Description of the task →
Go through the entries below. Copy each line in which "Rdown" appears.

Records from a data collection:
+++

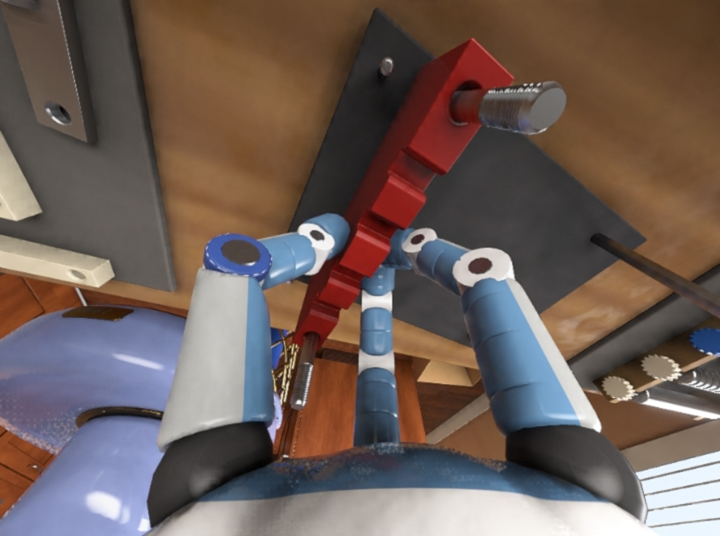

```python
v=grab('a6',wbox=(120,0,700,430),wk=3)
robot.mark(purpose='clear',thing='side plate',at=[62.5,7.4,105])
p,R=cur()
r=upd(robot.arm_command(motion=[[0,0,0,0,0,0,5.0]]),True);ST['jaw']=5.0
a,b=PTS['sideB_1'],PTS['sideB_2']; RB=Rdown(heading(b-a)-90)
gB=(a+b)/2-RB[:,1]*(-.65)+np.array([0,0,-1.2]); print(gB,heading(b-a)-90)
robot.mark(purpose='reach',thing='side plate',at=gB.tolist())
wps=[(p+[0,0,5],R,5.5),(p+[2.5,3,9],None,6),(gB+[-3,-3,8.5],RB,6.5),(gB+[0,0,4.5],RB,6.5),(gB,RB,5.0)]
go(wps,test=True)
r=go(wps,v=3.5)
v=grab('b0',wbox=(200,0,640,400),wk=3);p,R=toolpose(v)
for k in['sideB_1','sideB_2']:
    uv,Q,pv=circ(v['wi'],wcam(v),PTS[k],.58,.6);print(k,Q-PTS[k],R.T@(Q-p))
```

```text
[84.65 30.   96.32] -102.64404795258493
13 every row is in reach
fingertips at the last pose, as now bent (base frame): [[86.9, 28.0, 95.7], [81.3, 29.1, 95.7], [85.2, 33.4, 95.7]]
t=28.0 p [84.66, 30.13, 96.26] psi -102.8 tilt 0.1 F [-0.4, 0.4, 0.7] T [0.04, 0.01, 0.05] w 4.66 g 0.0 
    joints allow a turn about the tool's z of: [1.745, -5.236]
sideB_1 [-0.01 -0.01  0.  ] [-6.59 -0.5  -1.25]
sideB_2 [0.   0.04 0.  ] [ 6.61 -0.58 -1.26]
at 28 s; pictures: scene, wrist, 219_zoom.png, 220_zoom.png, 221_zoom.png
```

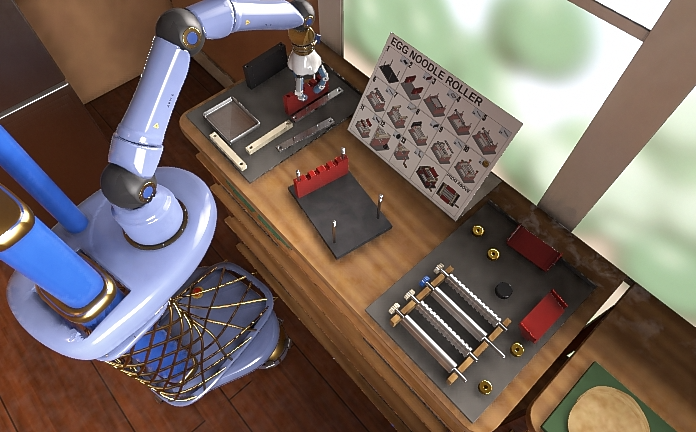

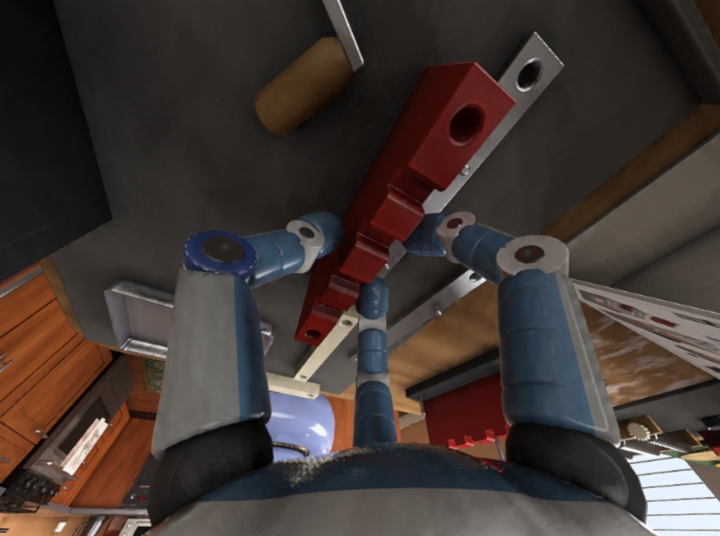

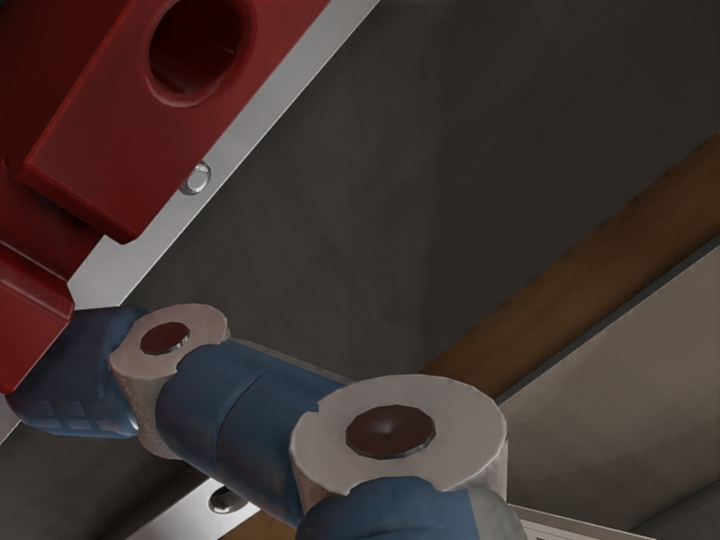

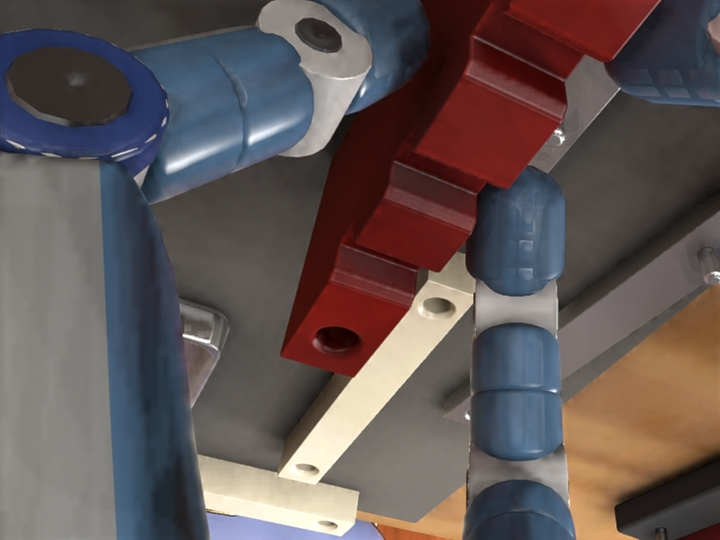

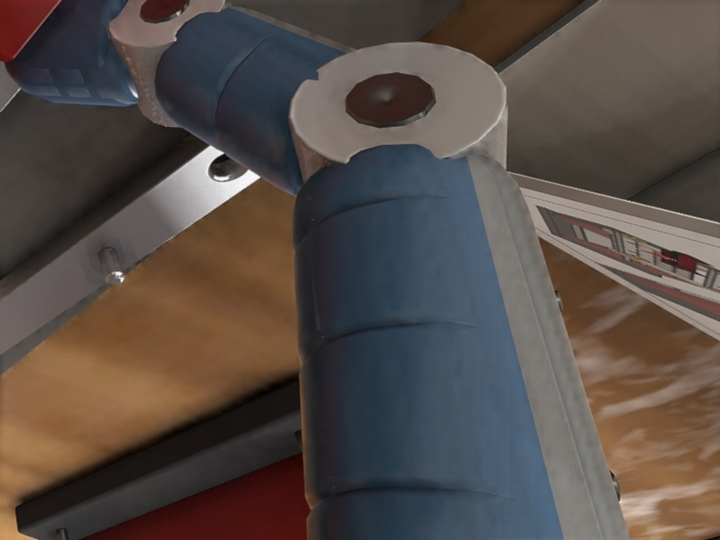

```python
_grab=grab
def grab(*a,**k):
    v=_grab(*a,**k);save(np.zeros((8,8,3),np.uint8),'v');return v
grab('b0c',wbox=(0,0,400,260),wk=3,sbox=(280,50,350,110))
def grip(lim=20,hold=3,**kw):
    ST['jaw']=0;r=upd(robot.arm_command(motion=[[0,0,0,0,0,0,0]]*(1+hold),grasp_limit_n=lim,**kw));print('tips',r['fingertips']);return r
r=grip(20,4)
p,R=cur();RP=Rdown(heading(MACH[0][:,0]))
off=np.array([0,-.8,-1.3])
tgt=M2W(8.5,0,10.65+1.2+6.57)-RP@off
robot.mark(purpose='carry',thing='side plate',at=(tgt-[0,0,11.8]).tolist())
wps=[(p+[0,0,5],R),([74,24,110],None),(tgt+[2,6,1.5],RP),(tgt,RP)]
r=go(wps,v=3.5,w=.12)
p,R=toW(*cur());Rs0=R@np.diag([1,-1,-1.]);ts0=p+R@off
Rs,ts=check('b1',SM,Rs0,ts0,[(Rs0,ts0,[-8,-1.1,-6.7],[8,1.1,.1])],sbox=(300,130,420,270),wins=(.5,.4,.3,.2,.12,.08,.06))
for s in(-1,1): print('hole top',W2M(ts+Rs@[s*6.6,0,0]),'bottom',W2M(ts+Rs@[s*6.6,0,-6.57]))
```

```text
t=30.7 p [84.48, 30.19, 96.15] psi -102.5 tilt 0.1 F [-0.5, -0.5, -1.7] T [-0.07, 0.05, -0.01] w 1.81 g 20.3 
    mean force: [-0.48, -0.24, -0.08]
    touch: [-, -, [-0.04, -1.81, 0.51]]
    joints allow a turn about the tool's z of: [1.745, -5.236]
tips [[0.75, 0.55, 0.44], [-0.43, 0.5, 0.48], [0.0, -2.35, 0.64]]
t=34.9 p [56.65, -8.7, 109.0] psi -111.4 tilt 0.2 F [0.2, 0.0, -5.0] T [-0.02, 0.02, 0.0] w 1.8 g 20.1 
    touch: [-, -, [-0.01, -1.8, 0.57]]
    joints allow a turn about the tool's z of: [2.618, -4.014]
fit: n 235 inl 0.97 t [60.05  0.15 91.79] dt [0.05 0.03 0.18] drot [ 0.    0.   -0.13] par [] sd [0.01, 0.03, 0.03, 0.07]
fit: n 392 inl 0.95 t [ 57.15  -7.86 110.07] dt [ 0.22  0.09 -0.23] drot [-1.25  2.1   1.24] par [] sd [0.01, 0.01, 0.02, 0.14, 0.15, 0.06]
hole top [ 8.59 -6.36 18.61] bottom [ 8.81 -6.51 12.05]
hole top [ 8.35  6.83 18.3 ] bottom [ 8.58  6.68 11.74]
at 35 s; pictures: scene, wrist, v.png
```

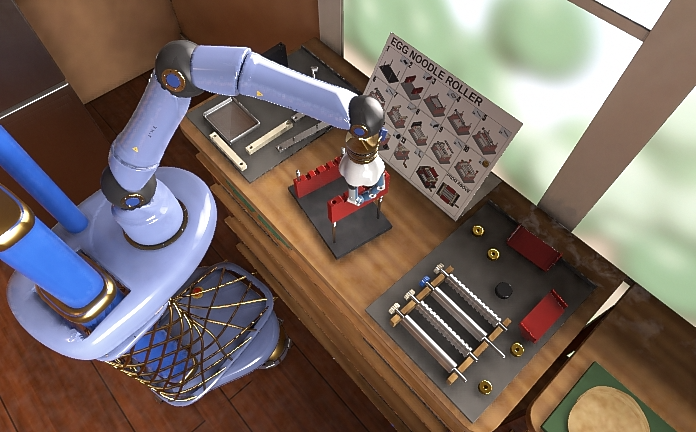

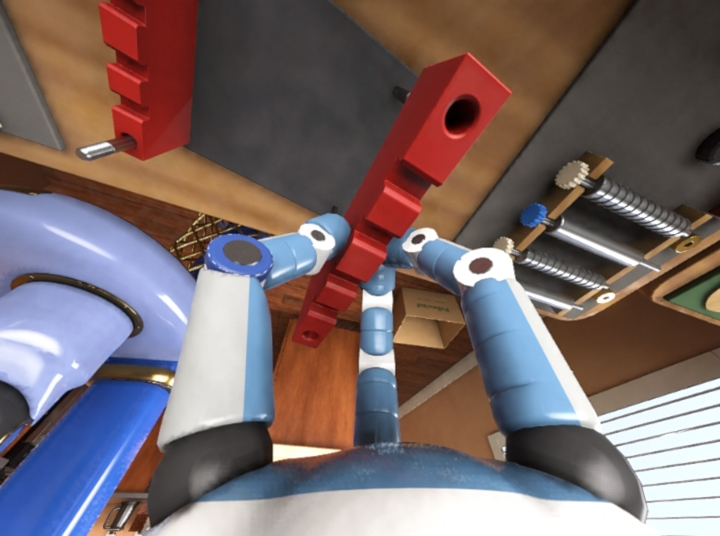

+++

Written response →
a,b=PTS['sideB_1'],PTS['sideB_2']; RB=Rdown(heading(b-a)-90)
p,R=cur();RP=Rdown(heading(MACH[0][:,0]))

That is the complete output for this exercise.